The bill is still bad for people with disabilities.
Representative Murphy, the bill’s author, called H.R. 2646 the “Helping Families in Mental Health Crisis Act of 2015.” Others know it as the “Murphy bill.” Last week the House Energy and Commerce (E&C) Committee amended it and voted it out of committee unanimously. View the markup and the vote.
As we’ve discussed in previous alerts, the passage of this bill would have dire consequences for people with psychiatric disabilities. Misled by dangerous assumptions and false media portrayals of those with psychiatric disabilities, supporters of this bill believe they are advocating for improved access to services and protection from violence.
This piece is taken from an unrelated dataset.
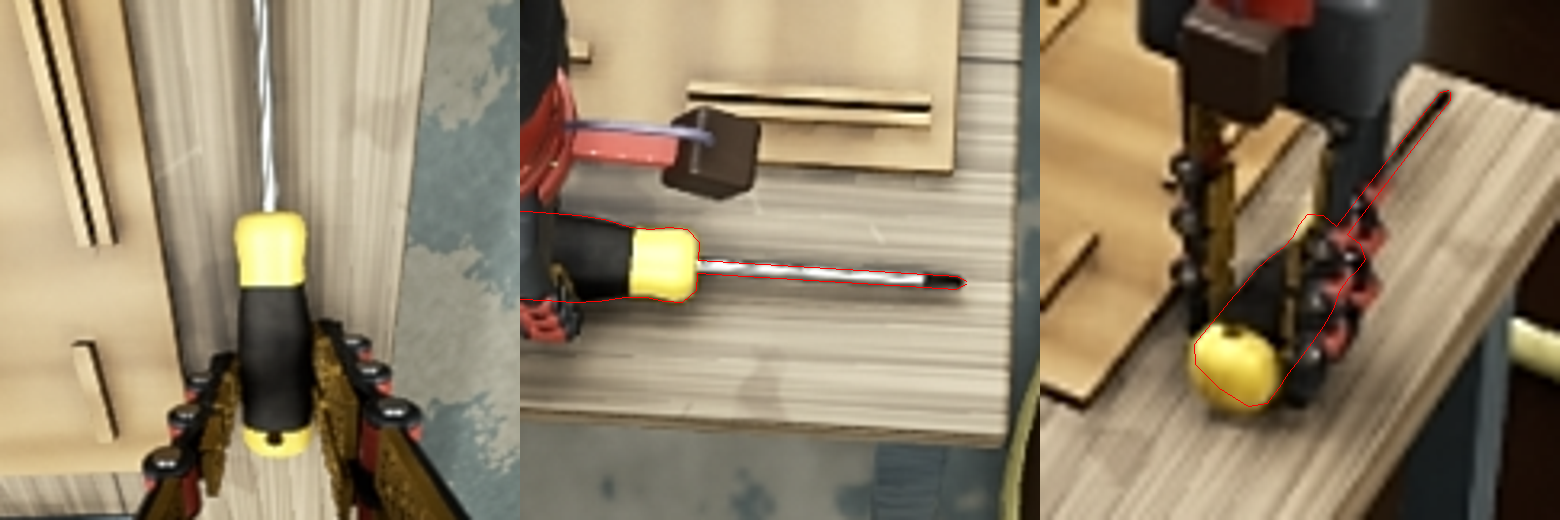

In reality, this bill would take away basic civil and human rights of people with disabilities. People with psychiatric diagnoses are much more likely to be victims than perpetrators of violence. They are no more likely to be dangerous than their peers without psychiatric diagnoses. Regardless of these facts, proponents of this bill seem to believe that those with psychiatric diagnosis truly are different and less capable than their peers and should be treated as such.
Perhaps most importantly, this bill limits health privacy under the HIPAA rules. Section 401 of the Manager’s Amendment would establish a “Sense of Congress.” This section would write a controversial definition into law. There is substantial research showing that people diagnosed with mental illness are able to make reasonable decisions about their care as do people with other chronic health conditions. The bill ignores this evidence, limiting the rights of people with psychiatric disabilities to privacy and to control their own care.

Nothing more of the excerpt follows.